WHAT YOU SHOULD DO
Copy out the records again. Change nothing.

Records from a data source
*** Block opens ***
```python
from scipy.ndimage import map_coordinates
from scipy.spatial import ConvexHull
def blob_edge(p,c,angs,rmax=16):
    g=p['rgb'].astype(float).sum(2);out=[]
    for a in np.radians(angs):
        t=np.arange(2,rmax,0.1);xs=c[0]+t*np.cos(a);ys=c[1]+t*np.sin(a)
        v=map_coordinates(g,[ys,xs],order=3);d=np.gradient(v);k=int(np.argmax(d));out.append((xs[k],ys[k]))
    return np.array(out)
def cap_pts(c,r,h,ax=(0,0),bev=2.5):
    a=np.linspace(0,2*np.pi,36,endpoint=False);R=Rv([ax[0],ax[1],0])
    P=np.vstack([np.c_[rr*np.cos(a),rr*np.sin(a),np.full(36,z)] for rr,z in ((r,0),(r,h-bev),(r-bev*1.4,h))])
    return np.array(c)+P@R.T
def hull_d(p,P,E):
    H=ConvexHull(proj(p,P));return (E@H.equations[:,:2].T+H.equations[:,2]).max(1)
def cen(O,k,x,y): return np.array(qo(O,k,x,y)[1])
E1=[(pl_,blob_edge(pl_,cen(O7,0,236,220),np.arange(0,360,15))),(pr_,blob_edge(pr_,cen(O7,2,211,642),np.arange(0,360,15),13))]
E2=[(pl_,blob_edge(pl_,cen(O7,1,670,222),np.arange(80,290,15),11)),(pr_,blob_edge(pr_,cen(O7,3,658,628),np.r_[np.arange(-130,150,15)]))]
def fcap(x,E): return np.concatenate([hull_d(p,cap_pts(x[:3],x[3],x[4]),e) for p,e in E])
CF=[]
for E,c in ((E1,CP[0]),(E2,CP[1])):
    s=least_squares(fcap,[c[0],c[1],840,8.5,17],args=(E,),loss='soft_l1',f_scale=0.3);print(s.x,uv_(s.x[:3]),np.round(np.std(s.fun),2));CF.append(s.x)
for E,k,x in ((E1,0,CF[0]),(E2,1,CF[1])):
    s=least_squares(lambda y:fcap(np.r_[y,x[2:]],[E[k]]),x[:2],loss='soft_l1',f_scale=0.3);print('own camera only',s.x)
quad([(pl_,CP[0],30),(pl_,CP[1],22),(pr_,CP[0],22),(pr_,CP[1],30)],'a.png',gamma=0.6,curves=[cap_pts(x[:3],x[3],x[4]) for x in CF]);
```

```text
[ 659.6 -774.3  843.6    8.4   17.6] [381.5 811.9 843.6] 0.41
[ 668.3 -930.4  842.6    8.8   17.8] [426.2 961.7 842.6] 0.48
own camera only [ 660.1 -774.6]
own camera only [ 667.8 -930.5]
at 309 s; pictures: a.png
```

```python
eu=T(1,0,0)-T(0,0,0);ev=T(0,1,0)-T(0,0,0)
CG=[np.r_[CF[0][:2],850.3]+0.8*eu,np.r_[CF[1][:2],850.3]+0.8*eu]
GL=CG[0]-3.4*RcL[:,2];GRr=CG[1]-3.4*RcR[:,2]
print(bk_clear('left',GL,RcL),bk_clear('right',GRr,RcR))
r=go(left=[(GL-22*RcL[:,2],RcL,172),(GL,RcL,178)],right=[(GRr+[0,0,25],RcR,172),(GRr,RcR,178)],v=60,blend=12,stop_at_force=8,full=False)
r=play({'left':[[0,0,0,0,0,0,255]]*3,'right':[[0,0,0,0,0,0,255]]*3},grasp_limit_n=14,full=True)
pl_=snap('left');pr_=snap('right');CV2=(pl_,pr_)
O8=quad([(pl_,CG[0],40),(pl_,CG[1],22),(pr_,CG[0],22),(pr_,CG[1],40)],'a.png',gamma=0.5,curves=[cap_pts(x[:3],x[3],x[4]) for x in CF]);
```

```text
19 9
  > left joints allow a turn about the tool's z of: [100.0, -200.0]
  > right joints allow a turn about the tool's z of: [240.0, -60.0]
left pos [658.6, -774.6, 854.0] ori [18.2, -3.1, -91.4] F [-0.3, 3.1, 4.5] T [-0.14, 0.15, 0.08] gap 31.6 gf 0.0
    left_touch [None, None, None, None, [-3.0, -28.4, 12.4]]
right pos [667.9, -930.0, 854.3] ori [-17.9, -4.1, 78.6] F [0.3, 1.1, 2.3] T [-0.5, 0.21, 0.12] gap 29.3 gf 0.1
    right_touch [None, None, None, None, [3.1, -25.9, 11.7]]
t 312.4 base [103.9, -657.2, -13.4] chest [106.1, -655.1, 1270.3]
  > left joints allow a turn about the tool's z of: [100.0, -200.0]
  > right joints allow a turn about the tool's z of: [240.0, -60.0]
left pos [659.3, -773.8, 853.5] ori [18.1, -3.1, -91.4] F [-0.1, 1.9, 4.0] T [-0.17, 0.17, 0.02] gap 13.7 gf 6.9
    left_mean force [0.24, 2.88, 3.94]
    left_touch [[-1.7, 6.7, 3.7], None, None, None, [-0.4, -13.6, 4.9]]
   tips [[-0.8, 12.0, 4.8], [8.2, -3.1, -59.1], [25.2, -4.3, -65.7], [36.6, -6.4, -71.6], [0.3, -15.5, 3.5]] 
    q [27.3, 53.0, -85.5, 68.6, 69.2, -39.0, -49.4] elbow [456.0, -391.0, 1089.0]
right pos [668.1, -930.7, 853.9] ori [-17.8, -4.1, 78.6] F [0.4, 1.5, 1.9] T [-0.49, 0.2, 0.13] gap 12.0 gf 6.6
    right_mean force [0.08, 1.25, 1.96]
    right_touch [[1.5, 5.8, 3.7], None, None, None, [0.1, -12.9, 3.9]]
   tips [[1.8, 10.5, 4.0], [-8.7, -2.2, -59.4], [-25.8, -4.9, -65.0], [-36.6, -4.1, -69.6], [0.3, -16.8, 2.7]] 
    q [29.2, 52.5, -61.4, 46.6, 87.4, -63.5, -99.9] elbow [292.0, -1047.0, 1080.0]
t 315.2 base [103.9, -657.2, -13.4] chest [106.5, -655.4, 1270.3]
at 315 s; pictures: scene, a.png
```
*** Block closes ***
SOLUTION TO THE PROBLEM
```python
from scipy.ndimage import map_coordinates
from scipy.spatial import ConvexHull
def blob_edge(p,c,angs,rmax=16):
    g=p['rgb'].astype(float).sum(2);out=[]
    for a in np.radians(angs):
        t=np.arange(2,rmax,0.1);xs=c[0]+t*np.cos(a);ys=c[1]+t*np.sin(a)
        v=map_coordinates(g,[ys,xs],order=3);d=np.gradient(v);k=int(np.argmax(d));out.append((xs[k],ys[k]))
    return np.array(out)
def cap_pts(c,r,h,ax=(0,0),bev=2.5):
    a=np.linspace(0,2*np.pi,36,endpoint=False);R=Rv([ax[0],ax[1],0])
    P=np.vstack([np.c_[rr*np.cos(a),rr*np.sin(a),np.full(36,z)] for rr,z in ((r,0),(r,h-bev),(r-bev*1.4,h))])
    return np.array(c)+P@R.T
def hull_d(p,P,E):
    H=ConvexHull(proj(p,P));return (E@H.equations[:,:2].T+H.equations[:,2]).max(1)
def cen(O,k,x,y): return np.array(qo(O,k,x,y)[1])
E1=[(pl_,blob_edge(pl_,cen(O7,0,236,220),np.arange(0,360,15))),(pr_,blob_edge(pr_,cen(O7,2,211,642),np.arange(0,360,15),13))]
E2=[(pl_,blob_edge(pl_,cen(O7,1,670,222),np.arange(80,290,15),11)),(pr_,blob_edge(pr_,cen(O7,3,658,628),np.r_[np.arange(-130,150,15)]))]
def fcap(x,E): return np.concatenate([hull_d(p,cap_pts(x[:3],x[3],x[4]),e) for p,e in E])
CF=[]
for E,c in ((E1,CP[0]),(E2,CP[1])):
    s=least_squares(fcap,[c[0],c[1],840,8.5,17],args=(E,),loss='soft_l1',f_scale=0.3);print(s.x,uv_(s.x[:3]),np.round(np.std(s.fun),2));CF.append(s.x)
for E,k,x in ((E1,0,CF[0]),(E2,1,CF[1])):
    s=least_squares(lambda y:fcap(np.r_[y,x[2:]],[E[k]]),x[:2],loss='soft_l1',f_scale=0.3);print('own camera only',s.x)
quad([(pl_,CP[0],30),(pl_,CP[1],22),(pr_,CP[0],22),(pr_,CP[1],30)],'a.png',gamma=0.6,curves=[cap_pts(x[:3],x[3],x[4]) for x in CF]);
```

```text
[ 659.6 -774.3  843.6    8.4   17.6] [381.5 811.9 843.6] 0.41
[ 668.3 -930.4  842.6    8.8   17.8] [426.2 961.7 842.6] 0.48
own camera only [ 660.1 -774.6]
own camera only [ 667.8 -930.5]
at 309 s; pictures: a.png
```

```python
eu=T(1,0,0)-T(0,0,0);ev=T(0,1,0)-T(0,0,0)
CG=[np.r_[CF[0][:2],850.3]+0.8*eu,np.r_[CF[1][:2],850.3]+0.8*eu]
GL=CG[0]-3.4*RcL[:,2];GRr=CG[1]-3.4*RcR[:,2]
print(bk_clear('left',GL,RcL),bk_clear('right',GRr,RcR))
r=go(left=[(GL-22*RcL[:,2],RcL,172),(GL,RcL,178)],right=[(GRr+[0,0,25],RcR,172),(GRr,RcR,178)],v=60,blend=12,stop_at_force=8,full=False)
r=play({'left':[[0,0,0,0,0,0,255]]*3,'right':[[0,0,0,0,0,0,255]]*3},grasp_limit_n=14,full=True)
pl_=snap('left');pr_=snap('right');CV2=(pl_,pr_)
O8=quad([(pl_,CG[0],40),(pl_,CG[1],22),(pr_,CG[0],22),(pr_,CG[1],40)],'a.png',gamma=0.5,curves=[cap_pts(x[:3],x[3],x[4]) for x in CF]);
```

```text
19 9
  > left joints allow a turn about the tool's z of: [100.0, -200.0]
  > right joints allow a turn about the tool's z of: [240.0, -60.0]
left pos [658.6, -774.6, 854.0] ori [18.2, -3.1, -91.4] F [-0.3, 3.1, 4.5] T [-0.14, 0.15, 0.08] gap 31.6 gf 0.0
    left_touch [None, None, None, None, [-3.0, -28.4, 12.4]]
right pos [667.9, -930.0, 854.3] ori [-17.9, -4.1, 78.6] F [0.3, 1.1, 2.3] T [-0.5, 0.21, 0.12] gap 29.3 gf 0.1
    right_touch [None, None, None, None, [3.1, -25.9, 11.7]]
t 312.4 base [103.9, -657.2, -13.4] chest [106.1, -655.1, 1270.3]
  > left joints allow a turn about the tool's z of: [100.0, -200.0]
  > right joints allow a turn about the tool's z of: [240.0, -60.0]
left pos [659.3, -773.8, 853.5] ori [18.1, -3.1, -91.4] F [-0.1, 1.9, 4.0] T [-0.17, 0.17, 0.02] gap 13.7 gf 6.9
    left_mean force [0.24, 2.88, 3.94]
    left_touch [[-1.7, 6.7, 3.7], None, None, None, [-0.4, -13.6, 4.9]]
   tips [[-0.8, 12.0, 4.8], [8.2, -3.1, -59.1], [25.2, -4.3, -65.7], [36.6, -6.4, -71.6], [0.3, -15.5, 3.5]] 
    q [27.3, 53.0, -85.5, 68.6, 69.2, -39.0, -49.4] elbow [456.0, -391.0, 1089.0]
right pos [668.1, -930.7, 853.9] ori [-17.8, -4.1, 78.6] F [0.4, 1.5, 1.9] T [-0.49, 0.2, 0.13] gap 12.0 gf 6.6
    right_mean force [0.08, 1.25, 1.96]
    right_touch [[1.5, 5.8, 3.7], None, None, None, [0.1, -12.9, 3.9]]
   tips [[1.8, 10.5, 4.0], [-8.7, -2.2, -59.4], [-25.8, -4.9, -65.0], [-36.6, -4.1, -69.6], [0.3, -16.8, 2.7]] 
    q [29.2, 52.5, -61.4, 46.6, 87.4, -63.5, -99.9] elbow [292.0, -1047.0, 1080.0]
t 315.2 base [103.9, -657.2, -13.4] chest [106.5, -655.4, 1270.3]
at 315 s; pictures: scene, a.png
```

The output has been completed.